Flash Translation Layer (FTL): maps host LBAs to internal locations.

Wear-leveling: flash firmware + FTL record the history of #times each flash
chip got erased, and hence its remaining lifetime.  Wear-leveling ensures
that we redirect new writes to chips that have fewer erasures.

An SSD has to know when users are done using virt LBAs, and mark the
internally mapped LBAs as "unused" or "garbage".  After some time, the flash
media will have fragmentation: mixes of valid, erased, and garbage blocks.
After a while, the firmware has to perform garbage collection (GC): moving
valid blocks to other flash chips that have been erased, remapping the valid
blocks that were moved (in the FTL), and then erasing the block with
garbage.  Now we have reclaimed old garbage blocks, and they can be used to
write new data.

Performance comparisons:

hard disk tend to be slow, reads and writes about the same latency, depends
on platter rotation speed and head seeks: latencies can be 100s of ms.

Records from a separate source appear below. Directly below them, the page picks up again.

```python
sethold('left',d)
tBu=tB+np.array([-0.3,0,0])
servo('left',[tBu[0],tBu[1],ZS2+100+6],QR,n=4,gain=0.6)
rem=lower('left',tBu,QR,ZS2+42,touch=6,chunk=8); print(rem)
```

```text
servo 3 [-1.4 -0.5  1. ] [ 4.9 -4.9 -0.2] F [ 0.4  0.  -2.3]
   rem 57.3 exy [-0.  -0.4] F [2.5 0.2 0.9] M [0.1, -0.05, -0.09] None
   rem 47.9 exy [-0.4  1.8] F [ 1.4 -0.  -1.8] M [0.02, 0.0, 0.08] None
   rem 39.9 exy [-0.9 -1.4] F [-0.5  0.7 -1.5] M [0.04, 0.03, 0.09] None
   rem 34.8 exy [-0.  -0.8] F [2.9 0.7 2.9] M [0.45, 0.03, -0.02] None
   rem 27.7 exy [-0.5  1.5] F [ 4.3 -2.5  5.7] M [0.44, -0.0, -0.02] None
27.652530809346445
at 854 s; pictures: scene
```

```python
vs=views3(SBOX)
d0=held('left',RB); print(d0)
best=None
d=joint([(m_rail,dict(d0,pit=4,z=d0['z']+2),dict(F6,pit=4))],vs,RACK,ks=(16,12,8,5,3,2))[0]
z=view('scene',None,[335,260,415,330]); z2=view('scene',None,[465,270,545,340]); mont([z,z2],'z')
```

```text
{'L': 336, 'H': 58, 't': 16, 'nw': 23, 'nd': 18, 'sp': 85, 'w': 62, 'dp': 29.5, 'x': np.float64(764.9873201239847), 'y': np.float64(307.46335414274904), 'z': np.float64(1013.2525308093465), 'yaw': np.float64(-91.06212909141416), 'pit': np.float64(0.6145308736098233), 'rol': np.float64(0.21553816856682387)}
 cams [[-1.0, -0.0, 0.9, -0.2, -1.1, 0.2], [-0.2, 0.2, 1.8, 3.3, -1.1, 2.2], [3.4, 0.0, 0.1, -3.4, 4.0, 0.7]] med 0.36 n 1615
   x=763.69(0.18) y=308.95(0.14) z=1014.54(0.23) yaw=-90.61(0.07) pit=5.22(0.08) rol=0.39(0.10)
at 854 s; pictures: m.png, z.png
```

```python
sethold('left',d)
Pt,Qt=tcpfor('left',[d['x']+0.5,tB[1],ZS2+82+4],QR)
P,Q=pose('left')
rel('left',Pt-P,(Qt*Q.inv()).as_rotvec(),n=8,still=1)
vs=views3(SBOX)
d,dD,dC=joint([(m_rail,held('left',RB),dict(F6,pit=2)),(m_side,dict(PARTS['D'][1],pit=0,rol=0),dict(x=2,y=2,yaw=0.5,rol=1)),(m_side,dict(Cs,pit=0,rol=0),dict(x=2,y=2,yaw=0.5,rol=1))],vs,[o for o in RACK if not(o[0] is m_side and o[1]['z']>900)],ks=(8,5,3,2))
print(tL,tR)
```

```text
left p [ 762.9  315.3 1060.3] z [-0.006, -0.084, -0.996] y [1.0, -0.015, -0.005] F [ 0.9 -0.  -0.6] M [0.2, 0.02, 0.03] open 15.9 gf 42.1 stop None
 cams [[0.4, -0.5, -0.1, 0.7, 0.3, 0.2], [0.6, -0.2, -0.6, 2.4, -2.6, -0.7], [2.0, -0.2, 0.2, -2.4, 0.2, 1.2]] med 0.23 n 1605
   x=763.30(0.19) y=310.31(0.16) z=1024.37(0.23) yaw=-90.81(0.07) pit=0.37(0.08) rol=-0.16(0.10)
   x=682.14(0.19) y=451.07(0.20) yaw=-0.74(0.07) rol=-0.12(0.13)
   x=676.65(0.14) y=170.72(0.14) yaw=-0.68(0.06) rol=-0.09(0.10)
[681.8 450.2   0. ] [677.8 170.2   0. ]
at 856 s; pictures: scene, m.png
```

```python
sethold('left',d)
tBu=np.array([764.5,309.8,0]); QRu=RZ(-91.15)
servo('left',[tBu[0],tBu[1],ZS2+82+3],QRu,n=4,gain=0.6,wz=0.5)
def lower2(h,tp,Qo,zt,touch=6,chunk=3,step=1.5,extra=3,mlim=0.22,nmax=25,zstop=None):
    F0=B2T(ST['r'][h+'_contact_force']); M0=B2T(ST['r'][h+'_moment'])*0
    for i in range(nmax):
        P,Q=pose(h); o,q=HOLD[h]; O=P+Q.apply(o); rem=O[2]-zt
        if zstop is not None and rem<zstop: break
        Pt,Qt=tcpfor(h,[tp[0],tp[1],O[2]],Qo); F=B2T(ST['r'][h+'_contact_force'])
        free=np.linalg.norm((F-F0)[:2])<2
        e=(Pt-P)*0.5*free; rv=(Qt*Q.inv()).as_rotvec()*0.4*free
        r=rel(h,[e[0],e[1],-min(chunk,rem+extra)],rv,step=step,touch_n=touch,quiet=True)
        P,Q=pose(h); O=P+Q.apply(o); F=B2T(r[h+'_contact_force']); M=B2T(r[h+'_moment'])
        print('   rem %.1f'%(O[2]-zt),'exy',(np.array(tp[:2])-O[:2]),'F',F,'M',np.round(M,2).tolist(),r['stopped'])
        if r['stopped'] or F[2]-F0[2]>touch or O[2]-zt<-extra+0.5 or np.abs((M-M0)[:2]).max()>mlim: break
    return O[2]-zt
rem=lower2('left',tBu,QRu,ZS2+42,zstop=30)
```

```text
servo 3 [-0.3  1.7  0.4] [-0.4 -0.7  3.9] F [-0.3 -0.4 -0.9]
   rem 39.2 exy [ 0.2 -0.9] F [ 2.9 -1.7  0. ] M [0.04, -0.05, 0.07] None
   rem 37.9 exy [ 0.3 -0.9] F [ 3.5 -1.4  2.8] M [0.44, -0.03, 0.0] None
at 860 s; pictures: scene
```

Flash is faster (but it depends):

1. reading is really fast, can be done in micro-seconds

2. writing is slower, but much faster than hard disk.  Typically writing to
flash is 10x slower than reading from flash.  Thus, there's big diff b/c
reads and write latencies on flash.

3. erasing is much slower, on the order of hard disk ops (100s of ms).

Want to minimize #erasures to increase lifetime and reduce latency.

However, while SSD is doing GC, the src and dst locations are locked, no
host reads/writes can be served.  So user processes will be waiting,
possibly for 100s of ms.  Research literature has called this a "tail
latency" -- in worst case, reads can be several seconds long!

When a HDD gets near full, it still operates at same speed.  When an SSD
gets close to full... GC gets slower and slower, b/c there's less temp room
for GC to operate on.  That's why consumers are told "don't fill up your
flash device above 80%/90%".

Enterprise SSDs are more expensive, in part b/c they have extra flash space
hidden from users, to ensure that GC never becomes too slow.

What was the killer app for Flash?!  Digital photography, which naturally
appends pictures and hence provides a natural wear-leveling w/o the need for
a complex FTL or GC.  Form factors were Card Flash (CF), then SD-Card
(Secure Digital card), then micro-SD.  Most of them don't have an FTL or
sophisticated GC.

Digital photography demanded a lot of flash.  Then Apple moved their ipods
from using micro-HDDs to small flash ones, now can store more, more
reliable, and can produce smaller ipods.